In 1845 Dr. John Blyth, Professor of chemistry and August Wilhelm von Hofmann did extensive studies of Styrene taking Simon’s research much further and more experimentally. Together they wrote a research paper called “On Styrole and some of the products of its decomposition” and were able to prove that Styrene (which they called Styrole and metastyrole) would polymerize in the container without the presence of oxygen and put Styrene under far more scrutiny than ever before. What they seem to endeavour is to obtain styrole (styrene) through different distillation methods and to test the liquid with other newly discovered chemical substances they now had more knowledge of. The amount of testing done is one of the most thorough and a high degree of mathematical as well as scientific research on Styrene.

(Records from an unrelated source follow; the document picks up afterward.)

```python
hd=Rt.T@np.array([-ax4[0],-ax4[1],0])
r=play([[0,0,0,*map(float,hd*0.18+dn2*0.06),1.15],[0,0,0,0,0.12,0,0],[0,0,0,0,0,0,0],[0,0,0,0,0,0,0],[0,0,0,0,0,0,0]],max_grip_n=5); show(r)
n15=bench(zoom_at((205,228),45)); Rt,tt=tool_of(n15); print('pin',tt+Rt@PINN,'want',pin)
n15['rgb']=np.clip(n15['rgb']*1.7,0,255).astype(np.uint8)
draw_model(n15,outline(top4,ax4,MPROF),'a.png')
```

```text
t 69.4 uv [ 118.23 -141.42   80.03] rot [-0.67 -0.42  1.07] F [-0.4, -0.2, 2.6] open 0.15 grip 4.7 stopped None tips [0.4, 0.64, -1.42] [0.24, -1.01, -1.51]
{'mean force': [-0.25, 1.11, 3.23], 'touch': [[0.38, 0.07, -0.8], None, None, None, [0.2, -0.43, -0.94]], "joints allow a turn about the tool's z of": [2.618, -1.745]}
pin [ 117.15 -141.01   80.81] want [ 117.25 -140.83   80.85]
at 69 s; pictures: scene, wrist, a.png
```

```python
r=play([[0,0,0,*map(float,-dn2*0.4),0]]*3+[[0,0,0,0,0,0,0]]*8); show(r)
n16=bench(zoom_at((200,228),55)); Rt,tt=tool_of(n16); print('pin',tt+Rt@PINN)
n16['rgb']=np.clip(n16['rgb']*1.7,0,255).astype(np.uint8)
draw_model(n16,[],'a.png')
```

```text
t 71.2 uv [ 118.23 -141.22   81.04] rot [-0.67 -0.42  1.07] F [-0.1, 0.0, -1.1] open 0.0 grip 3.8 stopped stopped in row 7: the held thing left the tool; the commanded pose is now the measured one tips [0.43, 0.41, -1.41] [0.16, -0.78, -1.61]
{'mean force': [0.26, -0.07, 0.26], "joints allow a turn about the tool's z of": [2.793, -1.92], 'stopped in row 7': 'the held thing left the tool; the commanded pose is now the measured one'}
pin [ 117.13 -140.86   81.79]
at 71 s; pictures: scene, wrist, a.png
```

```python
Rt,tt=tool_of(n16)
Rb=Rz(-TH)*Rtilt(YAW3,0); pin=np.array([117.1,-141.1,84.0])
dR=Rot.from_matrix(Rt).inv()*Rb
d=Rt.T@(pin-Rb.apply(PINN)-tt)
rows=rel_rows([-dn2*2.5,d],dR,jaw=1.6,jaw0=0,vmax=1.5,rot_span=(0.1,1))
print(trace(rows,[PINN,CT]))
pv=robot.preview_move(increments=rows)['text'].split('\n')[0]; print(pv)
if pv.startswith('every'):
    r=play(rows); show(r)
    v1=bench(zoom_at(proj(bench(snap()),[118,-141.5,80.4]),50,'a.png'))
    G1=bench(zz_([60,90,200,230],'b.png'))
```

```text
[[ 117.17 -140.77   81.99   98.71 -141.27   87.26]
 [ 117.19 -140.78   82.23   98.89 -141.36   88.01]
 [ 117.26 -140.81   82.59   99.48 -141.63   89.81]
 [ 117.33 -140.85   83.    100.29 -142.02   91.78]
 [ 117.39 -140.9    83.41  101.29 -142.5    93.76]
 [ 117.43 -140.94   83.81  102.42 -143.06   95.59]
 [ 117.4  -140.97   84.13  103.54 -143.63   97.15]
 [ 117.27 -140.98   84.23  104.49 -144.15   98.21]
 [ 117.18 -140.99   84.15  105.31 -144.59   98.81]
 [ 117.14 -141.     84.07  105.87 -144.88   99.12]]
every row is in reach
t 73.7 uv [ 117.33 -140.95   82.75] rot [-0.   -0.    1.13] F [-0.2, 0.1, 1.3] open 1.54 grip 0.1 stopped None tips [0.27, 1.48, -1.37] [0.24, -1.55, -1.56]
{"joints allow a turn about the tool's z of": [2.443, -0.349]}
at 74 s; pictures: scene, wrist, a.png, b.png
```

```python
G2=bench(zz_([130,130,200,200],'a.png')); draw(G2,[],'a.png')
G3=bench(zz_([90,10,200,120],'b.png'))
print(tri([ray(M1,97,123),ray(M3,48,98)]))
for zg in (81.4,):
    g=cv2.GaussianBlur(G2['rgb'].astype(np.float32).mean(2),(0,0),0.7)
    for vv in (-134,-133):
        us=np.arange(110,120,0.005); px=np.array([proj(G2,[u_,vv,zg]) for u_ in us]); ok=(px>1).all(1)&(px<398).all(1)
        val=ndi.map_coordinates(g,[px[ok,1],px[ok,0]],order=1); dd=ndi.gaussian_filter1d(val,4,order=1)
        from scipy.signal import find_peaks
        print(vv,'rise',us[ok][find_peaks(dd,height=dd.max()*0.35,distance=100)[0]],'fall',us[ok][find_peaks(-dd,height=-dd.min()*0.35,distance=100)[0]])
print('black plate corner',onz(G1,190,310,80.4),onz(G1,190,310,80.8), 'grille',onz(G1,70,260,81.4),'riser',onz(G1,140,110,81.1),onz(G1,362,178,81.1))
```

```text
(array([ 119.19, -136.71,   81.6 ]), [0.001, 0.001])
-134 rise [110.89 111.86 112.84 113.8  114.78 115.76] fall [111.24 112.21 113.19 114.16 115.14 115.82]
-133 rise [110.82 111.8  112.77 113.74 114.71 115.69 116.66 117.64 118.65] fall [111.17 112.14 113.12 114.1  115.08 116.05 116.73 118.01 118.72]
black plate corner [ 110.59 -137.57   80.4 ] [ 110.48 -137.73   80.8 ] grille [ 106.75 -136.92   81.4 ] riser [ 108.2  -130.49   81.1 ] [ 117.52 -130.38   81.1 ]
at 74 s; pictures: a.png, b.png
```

Their paper can be read  here at “The London, Edinburgh and Dublin Philosophical Magazine and Journal of Science”

Pierre Eugène Marcellin Berthelot 1827-1907

Berthelot accomplishments are:

  • President of the Scientific Committee for the Defense of Paris in 1865
  • Won first prize for philosophy competition at the age of 19
  • Instructor at the College de France
  • Chair of organic chemistry at the College de France
  • Elected to the Senate in 1871
  • Minister of education (1886-1887)
  • Foreign minister

Berthelot published a very detailed work on the synthesis of organic chemicals in 1860,concluding that an almost infinite number of organic compounds could be synthesized he was one of the first to produce organic compounds synthetically (including the carbon compounds methyl alcohol, ethyl alcohol, benzene, and acetylene), playing a major role in dispelling the old theory of a vital force inherent in organic compounds. In 1866 Marcelin Berthelot correctly identified the formation of metastyrol/Styroloxyd from styrol as a polymerization process.